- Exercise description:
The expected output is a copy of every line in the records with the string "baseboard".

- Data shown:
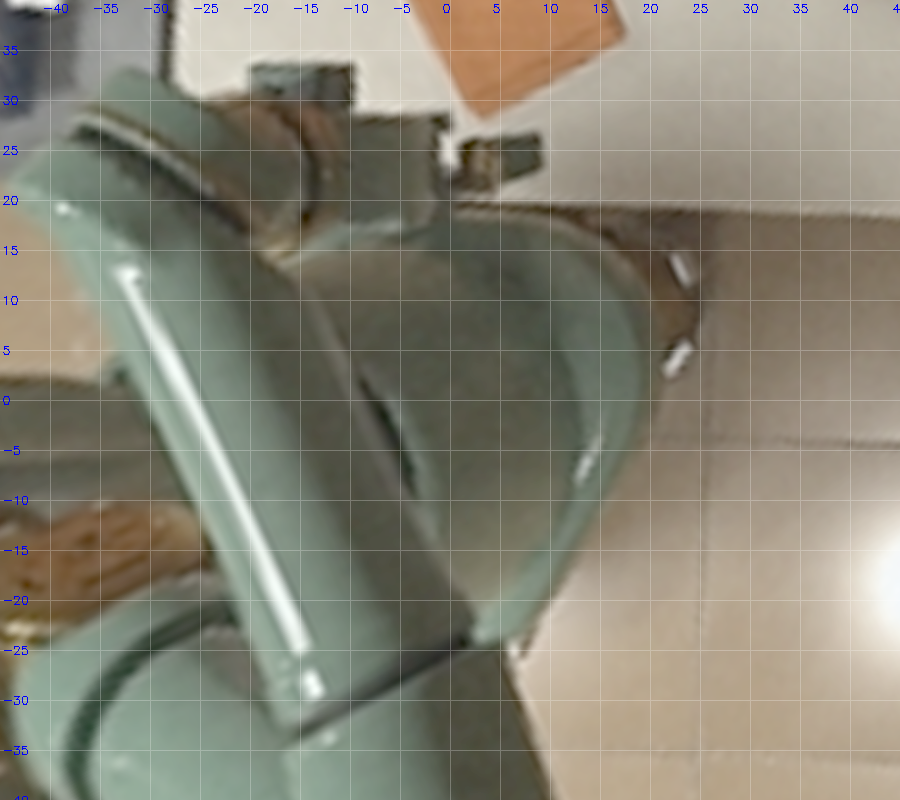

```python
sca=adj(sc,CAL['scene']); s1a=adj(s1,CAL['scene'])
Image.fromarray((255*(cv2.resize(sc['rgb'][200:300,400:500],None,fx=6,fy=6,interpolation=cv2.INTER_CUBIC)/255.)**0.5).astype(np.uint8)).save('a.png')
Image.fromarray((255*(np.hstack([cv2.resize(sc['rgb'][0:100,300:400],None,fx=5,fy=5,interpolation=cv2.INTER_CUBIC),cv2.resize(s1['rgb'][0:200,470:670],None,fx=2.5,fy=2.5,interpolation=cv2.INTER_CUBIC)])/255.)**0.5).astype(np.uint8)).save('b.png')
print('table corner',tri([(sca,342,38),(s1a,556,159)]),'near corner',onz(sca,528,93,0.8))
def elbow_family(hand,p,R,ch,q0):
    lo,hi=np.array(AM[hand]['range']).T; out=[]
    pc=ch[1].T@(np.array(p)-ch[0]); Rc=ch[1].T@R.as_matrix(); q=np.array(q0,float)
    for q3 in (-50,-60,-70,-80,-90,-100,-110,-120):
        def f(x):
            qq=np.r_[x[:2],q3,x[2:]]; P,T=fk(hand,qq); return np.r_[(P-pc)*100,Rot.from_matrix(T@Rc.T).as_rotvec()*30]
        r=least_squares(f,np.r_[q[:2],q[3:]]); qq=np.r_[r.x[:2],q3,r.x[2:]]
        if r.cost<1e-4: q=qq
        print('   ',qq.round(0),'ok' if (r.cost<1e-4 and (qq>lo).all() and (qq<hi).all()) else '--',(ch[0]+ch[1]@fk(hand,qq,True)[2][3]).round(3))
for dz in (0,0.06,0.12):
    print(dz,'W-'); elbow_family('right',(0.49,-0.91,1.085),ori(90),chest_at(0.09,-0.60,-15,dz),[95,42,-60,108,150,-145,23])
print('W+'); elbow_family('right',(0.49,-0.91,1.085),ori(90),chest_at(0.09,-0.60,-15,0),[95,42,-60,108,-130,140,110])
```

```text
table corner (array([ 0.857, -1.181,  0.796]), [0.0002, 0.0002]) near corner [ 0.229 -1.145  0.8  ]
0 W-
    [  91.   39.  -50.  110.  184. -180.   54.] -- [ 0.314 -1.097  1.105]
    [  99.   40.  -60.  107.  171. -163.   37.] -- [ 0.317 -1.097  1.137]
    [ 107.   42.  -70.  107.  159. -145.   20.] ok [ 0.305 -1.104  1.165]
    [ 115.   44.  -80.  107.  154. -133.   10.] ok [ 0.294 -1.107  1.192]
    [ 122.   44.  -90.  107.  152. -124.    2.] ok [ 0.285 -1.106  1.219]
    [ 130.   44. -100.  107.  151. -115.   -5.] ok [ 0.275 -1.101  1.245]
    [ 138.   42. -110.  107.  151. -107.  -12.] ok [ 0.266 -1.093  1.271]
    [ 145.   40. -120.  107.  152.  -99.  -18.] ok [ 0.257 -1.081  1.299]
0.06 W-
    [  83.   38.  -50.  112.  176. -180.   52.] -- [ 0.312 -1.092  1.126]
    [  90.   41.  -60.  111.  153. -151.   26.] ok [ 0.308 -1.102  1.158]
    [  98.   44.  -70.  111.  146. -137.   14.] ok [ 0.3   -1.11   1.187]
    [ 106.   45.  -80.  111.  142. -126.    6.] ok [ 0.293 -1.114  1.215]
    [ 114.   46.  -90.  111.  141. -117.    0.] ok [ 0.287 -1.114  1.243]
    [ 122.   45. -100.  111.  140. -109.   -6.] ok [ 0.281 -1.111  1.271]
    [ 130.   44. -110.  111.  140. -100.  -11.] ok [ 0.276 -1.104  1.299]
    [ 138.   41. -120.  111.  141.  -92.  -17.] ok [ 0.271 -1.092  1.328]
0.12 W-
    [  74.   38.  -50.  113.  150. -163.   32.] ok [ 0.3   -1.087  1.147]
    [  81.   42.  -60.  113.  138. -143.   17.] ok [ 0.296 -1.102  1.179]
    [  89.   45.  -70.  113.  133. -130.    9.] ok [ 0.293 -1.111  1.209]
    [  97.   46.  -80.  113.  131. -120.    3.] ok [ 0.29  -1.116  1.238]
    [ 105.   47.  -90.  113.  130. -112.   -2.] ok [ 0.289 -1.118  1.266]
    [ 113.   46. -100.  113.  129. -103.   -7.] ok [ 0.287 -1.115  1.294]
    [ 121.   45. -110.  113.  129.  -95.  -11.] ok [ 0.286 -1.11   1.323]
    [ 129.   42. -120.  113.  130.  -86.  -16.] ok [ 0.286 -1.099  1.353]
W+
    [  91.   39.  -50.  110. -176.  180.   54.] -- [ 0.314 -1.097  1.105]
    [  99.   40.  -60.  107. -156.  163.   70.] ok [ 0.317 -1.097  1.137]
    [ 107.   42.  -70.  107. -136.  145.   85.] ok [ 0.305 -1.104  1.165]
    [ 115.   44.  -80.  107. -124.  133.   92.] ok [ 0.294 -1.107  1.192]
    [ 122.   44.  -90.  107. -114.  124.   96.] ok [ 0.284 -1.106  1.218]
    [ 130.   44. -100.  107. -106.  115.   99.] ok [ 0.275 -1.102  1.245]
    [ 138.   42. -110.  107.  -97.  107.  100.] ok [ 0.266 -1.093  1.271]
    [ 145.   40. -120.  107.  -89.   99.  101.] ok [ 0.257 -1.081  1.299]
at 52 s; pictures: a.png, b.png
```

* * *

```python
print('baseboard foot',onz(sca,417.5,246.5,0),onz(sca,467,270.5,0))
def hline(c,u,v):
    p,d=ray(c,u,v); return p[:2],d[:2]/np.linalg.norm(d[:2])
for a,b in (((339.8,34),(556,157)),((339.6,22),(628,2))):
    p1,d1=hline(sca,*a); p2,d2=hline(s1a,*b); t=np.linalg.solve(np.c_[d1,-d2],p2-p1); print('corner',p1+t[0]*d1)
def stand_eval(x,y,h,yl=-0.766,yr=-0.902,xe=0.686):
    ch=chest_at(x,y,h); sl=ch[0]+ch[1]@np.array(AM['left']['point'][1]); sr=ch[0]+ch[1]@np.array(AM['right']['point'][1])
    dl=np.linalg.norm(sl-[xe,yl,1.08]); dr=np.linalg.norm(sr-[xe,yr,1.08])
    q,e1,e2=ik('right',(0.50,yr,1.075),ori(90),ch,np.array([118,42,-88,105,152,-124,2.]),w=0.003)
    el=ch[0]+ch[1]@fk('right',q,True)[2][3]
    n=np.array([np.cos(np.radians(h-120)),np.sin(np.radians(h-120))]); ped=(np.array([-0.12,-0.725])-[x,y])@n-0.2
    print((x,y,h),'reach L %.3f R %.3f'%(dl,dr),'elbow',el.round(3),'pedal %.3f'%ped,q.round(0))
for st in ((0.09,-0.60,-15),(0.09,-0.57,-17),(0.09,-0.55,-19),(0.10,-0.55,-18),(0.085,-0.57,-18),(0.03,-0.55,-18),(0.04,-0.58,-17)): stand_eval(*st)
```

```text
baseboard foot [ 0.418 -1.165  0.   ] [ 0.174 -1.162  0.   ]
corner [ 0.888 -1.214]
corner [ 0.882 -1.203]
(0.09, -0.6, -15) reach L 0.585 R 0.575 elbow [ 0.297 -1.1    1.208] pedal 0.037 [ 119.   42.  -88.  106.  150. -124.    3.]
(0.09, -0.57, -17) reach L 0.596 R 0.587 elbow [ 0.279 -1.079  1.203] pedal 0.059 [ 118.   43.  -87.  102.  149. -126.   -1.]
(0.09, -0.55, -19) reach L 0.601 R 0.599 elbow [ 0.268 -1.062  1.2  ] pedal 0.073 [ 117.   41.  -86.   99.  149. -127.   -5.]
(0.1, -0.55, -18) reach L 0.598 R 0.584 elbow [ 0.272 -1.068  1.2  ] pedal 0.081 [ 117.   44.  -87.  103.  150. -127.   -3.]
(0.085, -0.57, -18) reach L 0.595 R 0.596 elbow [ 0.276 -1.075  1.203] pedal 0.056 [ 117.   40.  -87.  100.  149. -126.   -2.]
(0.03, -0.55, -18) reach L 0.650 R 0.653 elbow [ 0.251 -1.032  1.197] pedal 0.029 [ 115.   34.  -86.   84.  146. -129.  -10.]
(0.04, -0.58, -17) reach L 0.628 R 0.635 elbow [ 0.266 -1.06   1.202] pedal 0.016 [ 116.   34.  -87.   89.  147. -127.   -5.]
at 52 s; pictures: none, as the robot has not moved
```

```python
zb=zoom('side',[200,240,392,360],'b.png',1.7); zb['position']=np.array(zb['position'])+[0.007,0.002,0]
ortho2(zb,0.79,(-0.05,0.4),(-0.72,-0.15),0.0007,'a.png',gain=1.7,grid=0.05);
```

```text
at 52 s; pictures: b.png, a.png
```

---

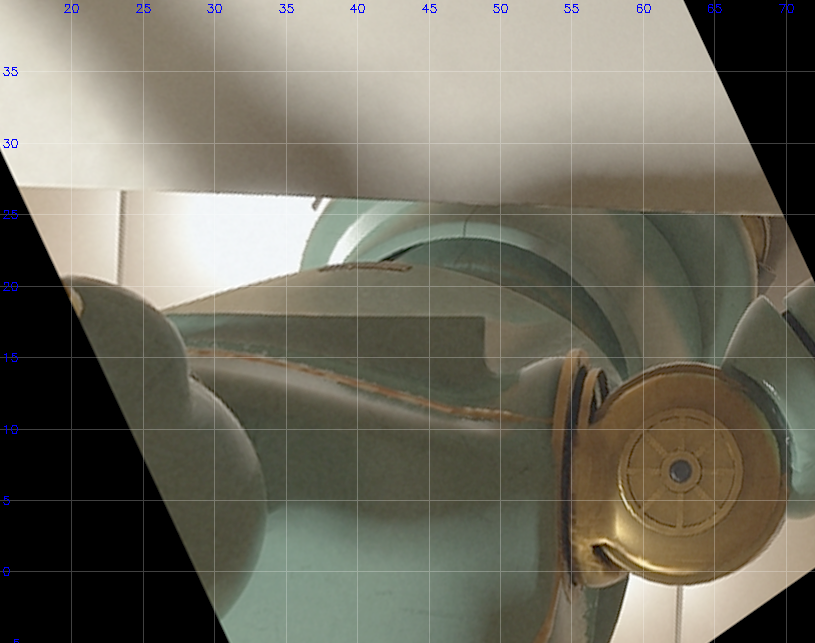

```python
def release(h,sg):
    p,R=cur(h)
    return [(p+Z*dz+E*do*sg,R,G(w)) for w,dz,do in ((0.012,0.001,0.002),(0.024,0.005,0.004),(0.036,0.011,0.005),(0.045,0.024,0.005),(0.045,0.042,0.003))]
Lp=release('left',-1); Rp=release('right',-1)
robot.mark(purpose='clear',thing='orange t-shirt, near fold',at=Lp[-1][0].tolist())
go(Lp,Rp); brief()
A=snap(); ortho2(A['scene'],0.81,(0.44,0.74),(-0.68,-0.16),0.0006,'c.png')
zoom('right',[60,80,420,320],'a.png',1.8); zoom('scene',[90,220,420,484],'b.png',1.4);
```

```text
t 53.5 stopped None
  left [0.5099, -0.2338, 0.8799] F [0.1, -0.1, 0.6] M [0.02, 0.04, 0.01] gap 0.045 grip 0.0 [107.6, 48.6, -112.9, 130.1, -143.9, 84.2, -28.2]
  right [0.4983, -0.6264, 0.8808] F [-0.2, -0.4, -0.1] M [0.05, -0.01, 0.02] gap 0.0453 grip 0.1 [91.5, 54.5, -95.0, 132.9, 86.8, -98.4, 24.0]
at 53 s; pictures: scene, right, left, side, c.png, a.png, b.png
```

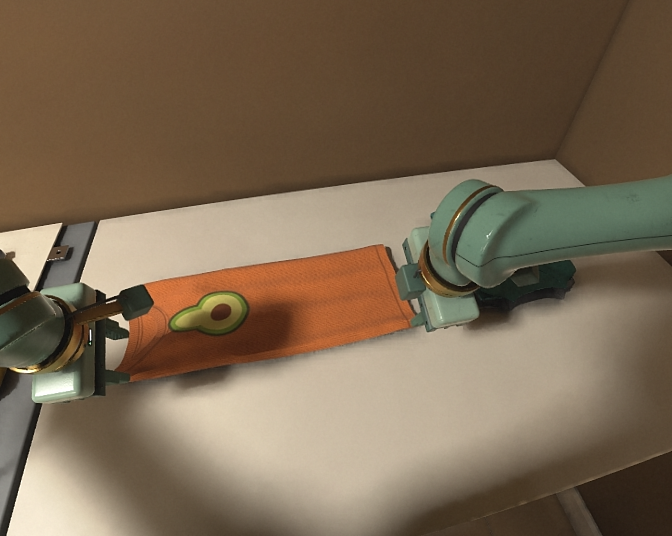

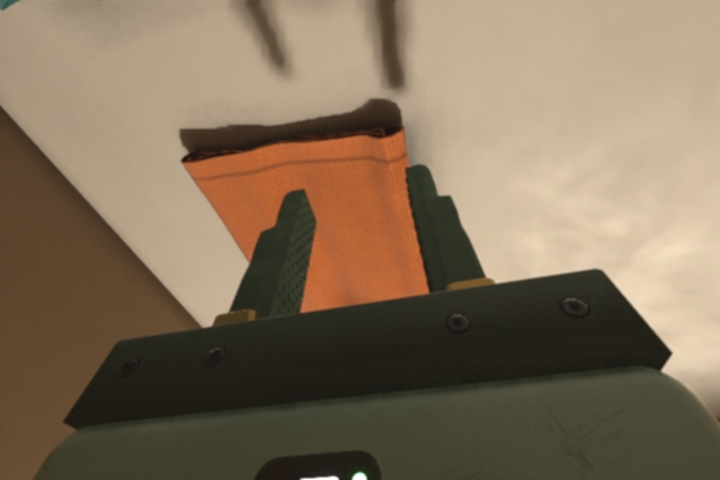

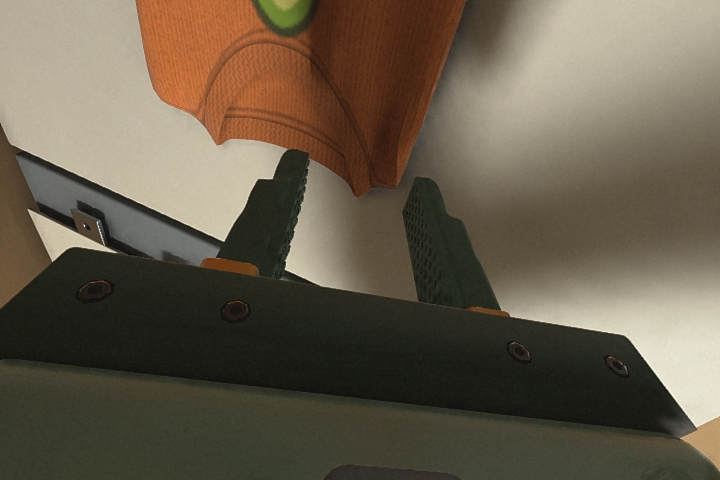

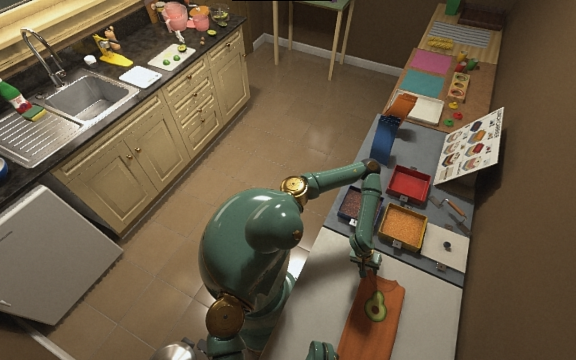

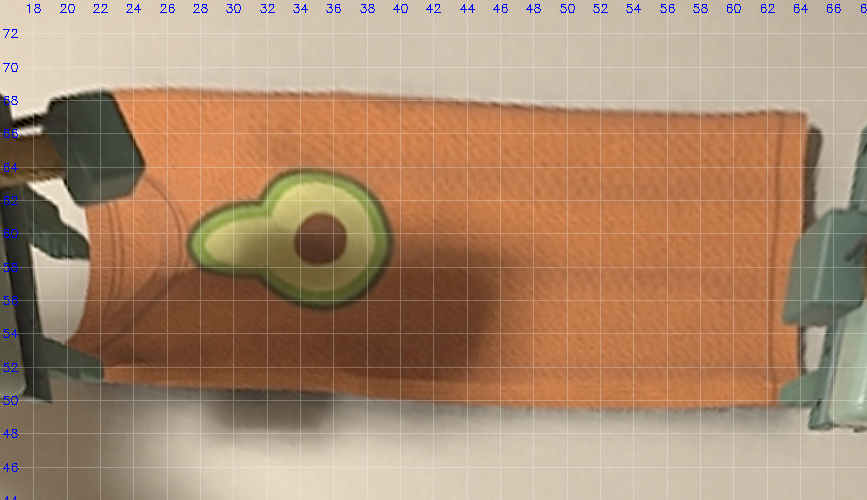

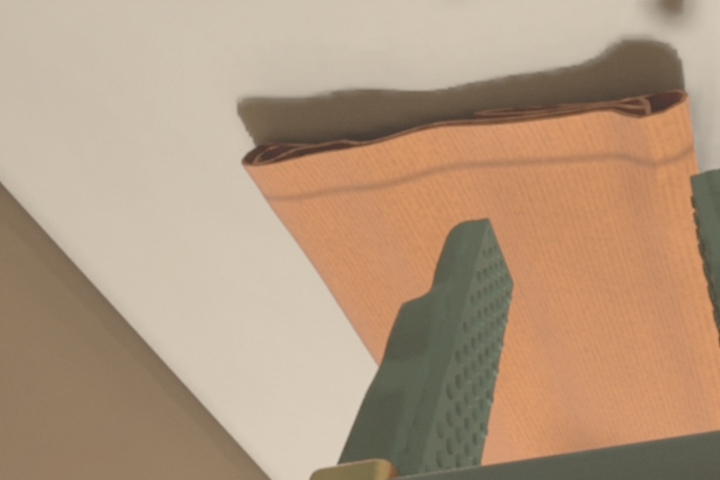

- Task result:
print('baseboard foot',onz(sca,417.5,246.5,0),onz(sca,467,270.5,0))
baseboard foot [ 0.418 -1.165  0.   ] [ 0.174 -1.162  0.   ]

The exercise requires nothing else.